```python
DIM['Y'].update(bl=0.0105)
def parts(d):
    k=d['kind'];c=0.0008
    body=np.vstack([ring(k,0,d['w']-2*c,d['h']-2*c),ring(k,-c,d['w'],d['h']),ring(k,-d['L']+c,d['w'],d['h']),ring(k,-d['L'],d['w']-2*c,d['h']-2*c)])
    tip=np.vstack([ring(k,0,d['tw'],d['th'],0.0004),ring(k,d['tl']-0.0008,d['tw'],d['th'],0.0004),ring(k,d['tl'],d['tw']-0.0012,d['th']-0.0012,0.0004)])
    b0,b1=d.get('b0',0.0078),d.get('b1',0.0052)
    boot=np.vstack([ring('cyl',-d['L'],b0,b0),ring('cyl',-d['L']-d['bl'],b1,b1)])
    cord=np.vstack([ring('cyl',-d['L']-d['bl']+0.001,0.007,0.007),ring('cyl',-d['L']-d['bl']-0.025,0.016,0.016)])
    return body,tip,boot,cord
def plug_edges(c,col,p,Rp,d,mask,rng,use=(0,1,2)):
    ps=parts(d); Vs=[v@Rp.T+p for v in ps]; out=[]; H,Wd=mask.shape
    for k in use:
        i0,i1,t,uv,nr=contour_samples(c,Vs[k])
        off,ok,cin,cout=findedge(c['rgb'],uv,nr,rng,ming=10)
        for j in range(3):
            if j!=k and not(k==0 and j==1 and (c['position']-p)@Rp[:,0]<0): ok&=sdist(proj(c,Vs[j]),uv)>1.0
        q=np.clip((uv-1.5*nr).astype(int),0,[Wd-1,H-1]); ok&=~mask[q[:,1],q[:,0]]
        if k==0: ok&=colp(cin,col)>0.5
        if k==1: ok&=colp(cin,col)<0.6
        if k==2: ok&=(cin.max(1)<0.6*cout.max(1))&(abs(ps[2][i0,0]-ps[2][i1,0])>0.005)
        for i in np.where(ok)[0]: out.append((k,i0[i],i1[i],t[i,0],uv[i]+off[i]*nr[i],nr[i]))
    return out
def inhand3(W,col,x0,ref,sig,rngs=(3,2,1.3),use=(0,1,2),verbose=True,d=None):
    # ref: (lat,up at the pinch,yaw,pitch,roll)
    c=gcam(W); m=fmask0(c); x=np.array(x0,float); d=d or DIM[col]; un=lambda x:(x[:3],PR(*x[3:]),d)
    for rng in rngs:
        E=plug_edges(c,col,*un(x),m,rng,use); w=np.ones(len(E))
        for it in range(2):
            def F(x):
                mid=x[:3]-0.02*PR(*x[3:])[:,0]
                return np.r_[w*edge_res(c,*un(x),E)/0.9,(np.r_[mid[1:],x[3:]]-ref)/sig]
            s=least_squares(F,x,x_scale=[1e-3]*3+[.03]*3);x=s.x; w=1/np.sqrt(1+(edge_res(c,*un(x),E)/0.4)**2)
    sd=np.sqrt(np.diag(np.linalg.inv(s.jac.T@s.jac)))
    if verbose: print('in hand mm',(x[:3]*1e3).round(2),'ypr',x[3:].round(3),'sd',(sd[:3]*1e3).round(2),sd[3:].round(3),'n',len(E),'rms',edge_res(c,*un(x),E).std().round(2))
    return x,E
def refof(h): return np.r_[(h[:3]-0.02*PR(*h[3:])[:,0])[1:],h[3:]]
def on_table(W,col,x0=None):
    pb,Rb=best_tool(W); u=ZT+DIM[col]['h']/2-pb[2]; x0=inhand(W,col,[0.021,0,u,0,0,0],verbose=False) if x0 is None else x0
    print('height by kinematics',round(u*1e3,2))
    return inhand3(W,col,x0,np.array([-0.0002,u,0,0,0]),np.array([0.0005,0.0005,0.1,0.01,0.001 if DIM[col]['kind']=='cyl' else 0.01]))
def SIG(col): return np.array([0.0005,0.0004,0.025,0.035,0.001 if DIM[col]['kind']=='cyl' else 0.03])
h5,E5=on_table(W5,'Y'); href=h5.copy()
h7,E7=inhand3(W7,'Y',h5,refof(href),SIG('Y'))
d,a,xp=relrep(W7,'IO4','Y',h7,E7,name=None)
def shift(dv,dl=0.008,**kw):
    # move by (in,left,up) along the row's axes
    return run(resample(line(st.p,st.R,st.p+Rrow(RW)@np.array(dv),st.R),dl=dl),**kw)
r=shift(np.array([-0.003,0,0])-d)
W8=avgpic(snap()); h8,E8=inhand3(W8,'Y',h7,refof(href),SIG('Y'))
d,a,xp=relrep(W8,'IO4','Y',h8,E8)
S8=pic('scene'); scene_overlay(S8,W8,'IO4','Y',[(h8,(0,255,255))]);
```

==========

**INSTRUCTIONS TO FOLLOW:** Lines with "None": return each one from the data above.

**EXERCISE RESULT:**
def inhand3(W,col,x0,ref,sig,rngs=(3,2,1.3),use=(0,1,2),verbose=True,d=None):
def on_table(W,col,x0=None):
    pb,Rb=best_tool(W); u=ZT+DIM[col]['h']/2-pb[2]; x0=inhand(W,col,[0.021,0,u,0,0,0],verbose=False) if x0 is None else x0
d,a,xp=relrep(W7,'IO4','Y',h7,E7,name=None)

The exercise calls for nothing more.